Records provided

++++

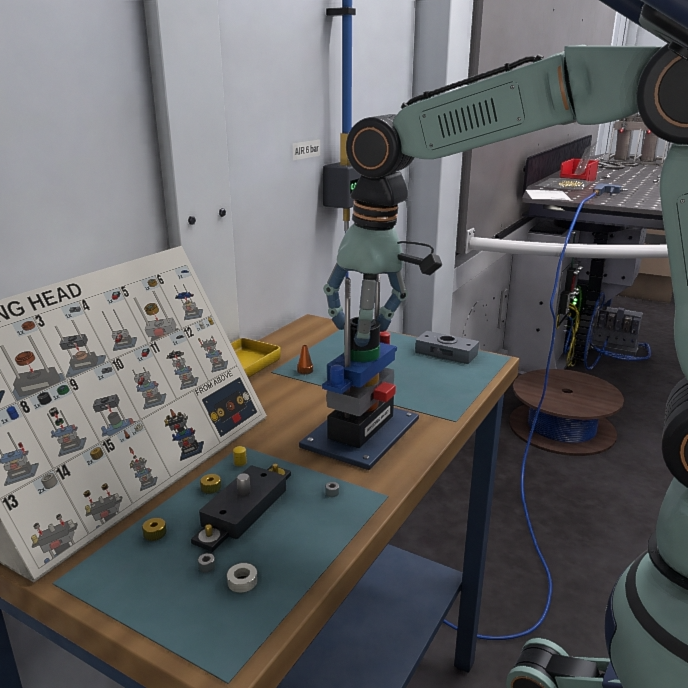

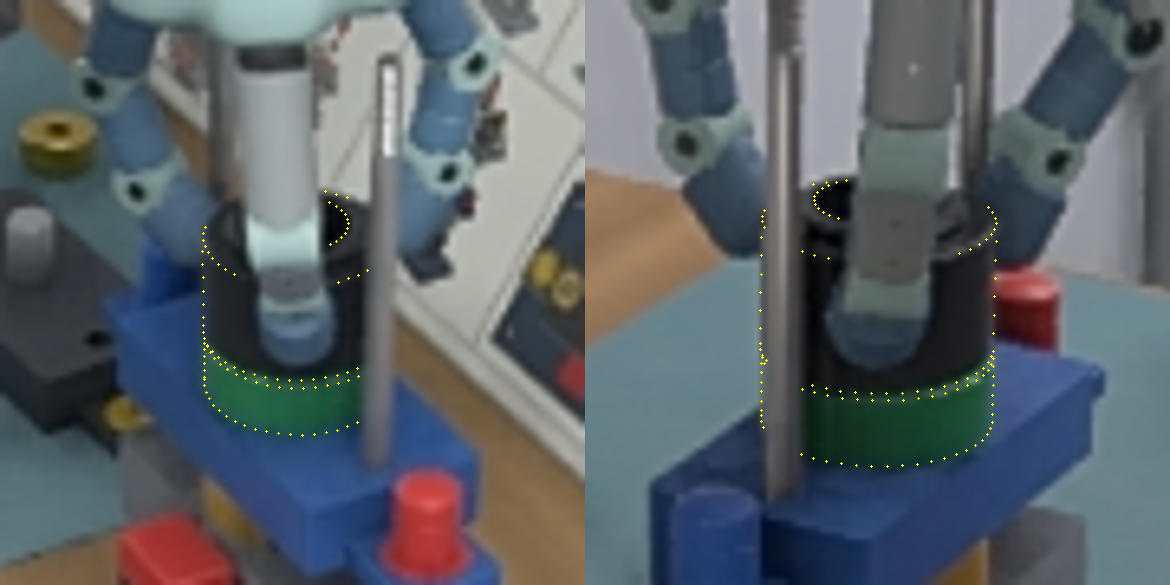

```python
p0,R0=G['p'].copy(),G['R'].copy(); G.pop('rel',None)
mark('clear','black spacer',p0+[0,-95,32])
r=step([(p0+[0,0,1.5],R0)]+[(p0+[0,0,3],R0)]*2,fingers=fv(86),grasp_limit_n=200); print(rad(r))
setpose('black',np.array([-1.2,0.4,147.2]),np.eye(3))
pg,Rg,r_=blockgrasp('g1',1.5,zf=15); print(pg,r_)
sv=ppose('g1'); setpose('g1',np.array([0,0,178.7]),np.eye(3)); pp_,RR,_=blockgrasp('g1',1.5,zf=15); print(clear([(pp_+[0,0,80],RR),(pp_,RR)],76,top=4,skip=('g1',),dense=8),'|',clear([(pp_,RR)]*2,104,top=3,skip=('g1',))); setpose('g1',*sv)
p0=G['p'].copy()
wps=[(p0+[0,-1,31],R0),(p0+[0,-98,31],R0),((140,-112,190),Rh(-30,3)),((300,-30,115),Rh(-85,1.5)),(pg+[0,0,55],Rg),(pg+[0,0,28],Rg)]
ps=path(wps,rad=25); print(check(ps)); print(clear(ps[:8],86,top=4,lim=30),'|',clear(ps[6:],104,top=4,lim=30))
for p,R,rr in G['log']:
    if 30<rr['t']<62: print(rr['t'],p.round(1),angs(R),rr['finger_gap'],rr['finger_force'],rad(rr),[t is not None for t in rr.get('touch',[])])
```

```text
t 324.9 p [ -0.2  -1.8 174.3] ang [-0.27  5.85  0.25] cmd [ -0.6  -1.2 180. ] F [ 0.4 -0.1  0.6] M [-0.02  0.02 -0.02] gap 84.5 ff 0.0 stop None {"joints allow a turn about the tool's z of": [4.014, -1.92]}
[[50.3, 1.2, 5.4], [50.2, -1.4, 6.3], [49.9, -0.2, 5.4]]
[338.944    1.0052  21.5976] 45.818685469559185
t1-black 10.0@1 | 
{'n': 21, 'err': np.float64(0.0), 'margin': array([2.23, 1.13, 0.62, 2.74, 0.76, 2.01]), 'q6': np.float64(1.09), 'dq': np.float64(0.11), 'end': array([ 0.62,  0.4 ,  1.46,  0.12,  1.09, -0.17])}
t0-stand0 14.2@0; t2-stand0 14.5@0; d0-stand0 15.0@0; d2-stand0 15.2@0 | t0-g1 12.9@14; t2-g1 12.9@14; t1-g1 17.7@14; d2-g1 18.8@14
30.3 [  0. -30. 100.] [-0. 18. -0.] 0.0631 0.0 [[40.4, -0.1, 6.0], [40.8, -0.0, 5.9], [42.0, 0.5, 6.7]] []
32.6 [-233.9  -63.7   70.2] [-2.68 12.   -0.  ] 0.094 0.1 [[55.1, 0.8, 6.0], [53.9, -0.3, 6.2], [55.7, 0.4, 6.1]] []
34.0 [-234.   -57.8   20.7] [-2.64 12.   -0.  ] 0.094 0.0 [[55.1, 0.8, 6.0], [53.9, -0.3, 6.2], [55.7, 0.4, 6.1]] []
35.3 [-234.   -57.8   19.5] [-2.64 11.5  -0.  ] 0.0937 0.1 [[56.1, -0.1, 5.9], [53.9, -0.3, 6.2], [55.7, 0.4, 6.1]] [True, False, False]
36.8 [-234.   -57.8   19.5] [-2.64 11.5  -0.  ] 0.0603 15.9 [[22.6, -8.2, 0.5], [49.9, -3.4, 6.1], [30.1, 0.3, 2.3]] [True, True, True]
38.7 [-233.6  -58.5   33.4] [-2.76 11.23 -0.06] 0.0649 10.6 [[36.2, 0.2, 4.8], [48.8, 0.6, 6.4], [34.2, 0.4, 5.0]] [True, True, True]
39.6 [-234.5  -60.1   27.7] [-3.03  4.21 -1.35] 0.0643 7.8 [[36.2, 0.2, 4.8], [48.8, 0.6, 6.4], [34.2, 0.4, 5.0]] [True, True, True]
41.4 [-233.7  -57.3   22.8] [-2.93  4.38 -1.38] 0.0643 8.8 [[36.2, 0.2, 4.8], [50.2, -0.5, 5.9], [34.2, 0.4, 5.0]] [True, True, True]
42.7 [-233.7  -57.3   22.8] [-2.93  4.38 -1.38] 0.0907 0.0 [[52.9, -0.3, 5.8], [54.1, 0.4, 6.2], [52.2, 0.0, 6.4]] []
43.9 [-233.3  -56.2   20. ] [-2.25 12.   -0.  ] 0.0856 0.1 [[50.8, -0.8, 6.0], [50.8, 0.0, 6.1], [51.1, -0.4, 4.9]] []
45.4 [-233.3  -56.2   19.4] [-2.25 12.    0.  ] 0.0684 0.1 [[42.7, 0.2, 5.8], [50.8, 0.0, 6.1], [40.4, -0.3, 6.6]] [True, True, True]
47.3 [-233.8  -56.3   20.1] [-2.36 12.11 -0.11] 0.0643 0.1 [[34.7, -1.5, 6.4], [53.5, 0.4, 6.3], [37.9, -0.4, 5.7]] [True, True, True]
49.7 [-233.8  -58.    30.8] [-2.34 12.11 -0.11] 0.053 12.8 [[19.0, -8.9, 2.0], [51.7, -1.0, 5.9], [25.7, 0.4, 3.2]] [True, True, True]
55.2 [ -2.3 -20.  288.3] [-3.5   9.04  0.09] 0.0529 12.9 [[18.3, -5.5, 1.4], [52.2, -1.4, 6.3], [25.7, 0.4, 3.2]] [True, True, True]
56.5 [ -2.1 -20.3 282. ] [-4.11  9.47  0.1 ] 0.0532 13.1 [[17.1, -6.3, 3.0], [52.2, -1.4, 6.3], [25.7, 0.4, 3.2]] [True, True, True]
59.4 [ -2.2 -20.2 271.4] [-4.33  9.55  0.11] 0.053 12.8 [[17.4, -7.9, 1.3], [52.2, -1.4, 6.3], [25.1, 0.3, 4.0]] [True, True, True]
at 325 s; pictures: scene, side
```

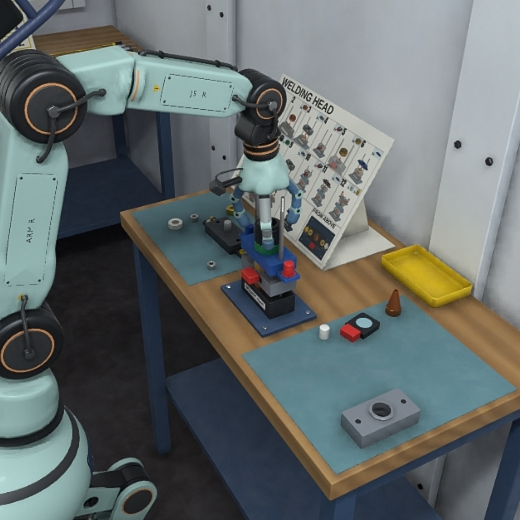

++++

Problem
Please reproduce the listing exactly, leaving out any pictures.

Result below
```python
p0,R0=G['p'].copy(),G['R'].copy(); G.pop('rel',None)
mark('clear','black spacer',p0+[0,-95,32])
r=step([(p0+[0,0,1.5],R0)]+[(p0+[0,0,3],R0)]*2,fingers=fv(86),grasp_limit_n=200); print(rad(r))
setpose('black',np.array([-1.2,0.4,147.2]),np.eye(3))
pg,Rg,r_=blockgrasp('g1',1.5,zf=15); print(pg,r_)
sv=ppose('g1'); setpose('g1',np.array([0,0,178.7]),np.eye(3)); pp_,RR,_=blockgrasp('g1',1.5,zf=15); print(clear([(pp_+[0,0,80],RR),(pp_,RR)],76,top=4,skip=('g1',),dense=8),'|',clear([(pp_,RR)]*2,104,top=3,skip=('g1',))); setpose('g1',*sv)
p0=G['p'].copy()
wps=[(p0+[0,-1,31],R0),(p0+[0,-98,31],R0),((140,-112,190),Rh(-30,3)),((300,-30,115),Rh(-85,1.5)),(pg+[0,0,55],Rg),(pg+[0,0,28],Rg)]
ps=path(wps,rad=25); print(check(ps)); print(clear(ps[:8],86,top=4,lim=30),'|',clear(ps[6:],104,top=4,lim=30))
for p,R,rr in G['log']:
    if 30<rr['t']<62: print(rr['t'],p.round(1),angs(R),rr['finger_gap'],rr['finger_force'],rad(rr),[t is not None for t in rr.get('touch',[])])
```

```text
t 324.9 p [ -0.2  -1.8 174.3] ang [-0.27  5.85  0.25] cmd [ -0.6  -1.2 180. ] F [ 0.4 -0.1  0.6] M [-0.02  0.02 -0.02] gap 84.5 ff 0.0 stop None {"joints allow a turn about the tool's z of": [4.014, -1.92]}
[[50.3, 1.2, 5.4], [50.2, -1.4, 6.3], [49.9, -0.2, 5.4]]
[338.944    1.0052  21.5976] 45.818685469559185
t1-black 10.0@1 | 
{'n': 21, 'err': np.float64(0.0), 'margin': array([2.23, 1.13, 0.62, 2.74, 0.76, 2.01]), 'q6': np.float64(1.09), 'dq': np.float64(0.11), 'end': array([ 0.62,  0.4 ,  1.46,  0.12,  1.09, -0.17])}
t0-stand0 14.2@0; t2-stand0 14.5@0; d0-stand0 15.0@0; d2-stand0 15.2@0 | t0-g1 12.9@14; t2-g1 12.9@14; t1-g1 17.7@14; d2-g1 18.8@14
30.3 [  0. -30. 100.] [-0. 18. -0.] 0.0631 0.0 [[40.4, -0.1, 6.0], [40.8, -0.0, 5.9], [42.0, 0.5, 6.7]] []
32.6 [-233.9  -63.7   70.2] [-2.68 12.   -0.  ] 0.094 0.1 [[55.1, 0.8, 6.0], [53.9, -0.3, 6.2], [55.7, 0.4, 6.1]] []
34.0 [-234.   -57.8   20.7] [-2.64 12.   -0.  ] 0.094 0.0 [[55.1, 0.8, 6.0], [53.9, -0.3, 6.2], [55.7, 0.4, 6.1]] []
35.3 [-234.   -57.8   19.5] [-2.64 11.5  -0.  ] 0.0937 0.1 [[56.1, -0.1, 5.9], [53.9, -0.3, 6.2], [55.7, 0.4, 6.1]] [True, False, False]
36.8 [-234.   -57.8   19.5] [-2.64 11.5  -0.  ] 0.0603 15.9 [[22.6, -8.2, 0.5], [49.9, -3.4, 6.1], [30.1, 0.3, 2.3]] [True, True, True]
38.7 [-233.6  -58.5   33.4] [-2.76 11.23 -0.06] 0.0649 10.6 [[36.2, 0.2, 4.8], [48.8, 0.6, 6.4], [34.2, 0.4, 5.0]] [True, True, True]
39.6 [-234.5  -60.1   27.7] [-3.03  4.21 -1.35] 0.0643 7.8 [[36.2, 0.2, 4.8], [48.8, 0.6, 6.4], [34.2, 0.4, 5.0]] [True, True, True]
41.4 [-233.7  -57.3   22.8] [-2.93  4.38 -1.38] 0.0643 8.8 [[36.2, 0.2, 4.8], [50.2, -0.5, 5.9], [34.2, 0.4, 5.0]] [True, True, True]
42.7 [-233.7  -57.3   22.8] [-2.93  4.38 -1.38] 0.0907 0.0 [[52.9, -0.3, 5.8], [54.1, 0.4, 6.2], [52.2, 0.0, 6.4]] []
43.9 [-233.3  -56.2   20. ] [-2.25 12.   -0.  ] 0.0856 0.1 [[50.8, -0.8, 6.0], [50.8, 0.0, 6.1], [51.1, -0.4, 4.9]] []
45.4 [-233.3  -56.2   19.4] [-2.25 12.    0.  ] 0.0684 0.1 [[42.7, 0.2, 5.8], [50.8, 0.0, 6.1], [40.4, -0.3, 6.6]] [True, True, True]
47.3 [-233.8  -56.3   20.1] [-2.36 12.11 -0.11] 0.0643 0.1 [[34.7, -1.5, 6.4], [53.5, 0.4, 6.3], [37.9, -0.4, 5.7]] [True, True, True]
49.7 [-233.8  -58.    30.8] [-2.34 12.11 -0.11] 0.053 12.8 [[19.0, -8.9, 2.0], [51.7, -1.0, 5.9], [25.7, 0.4, 3.2]] [True, True, True]
55.2 [ -2.3 -20.  288.3] [-3.5   9.04  0.09] 0.0529 12.9 [[18.3, -5.5, 1.4], [52.2, -1.4, 6.3], [25.7, 0.4, 3.2]] [True, True, True]
56.5 [ -2.1 -20.3 282. ] [-4.11  9.47  0.1 ] 0.0532 13.1 [[17.1, -6.3, 3.0], [52.2, -1.4, 6.3], [25.7, 0.4, 3.2]] [True, True, True]
59.4 [ -2.2 -20.2 271.4] [-4.33  9.55  0.11] 0.053 12.8 [[17.4, -7.9, 1.3], [52.2, -1.4, 6.3], [25.1, 0.3, 4.0]] [True, True, True]
at 325 s; pictures: scene, side
```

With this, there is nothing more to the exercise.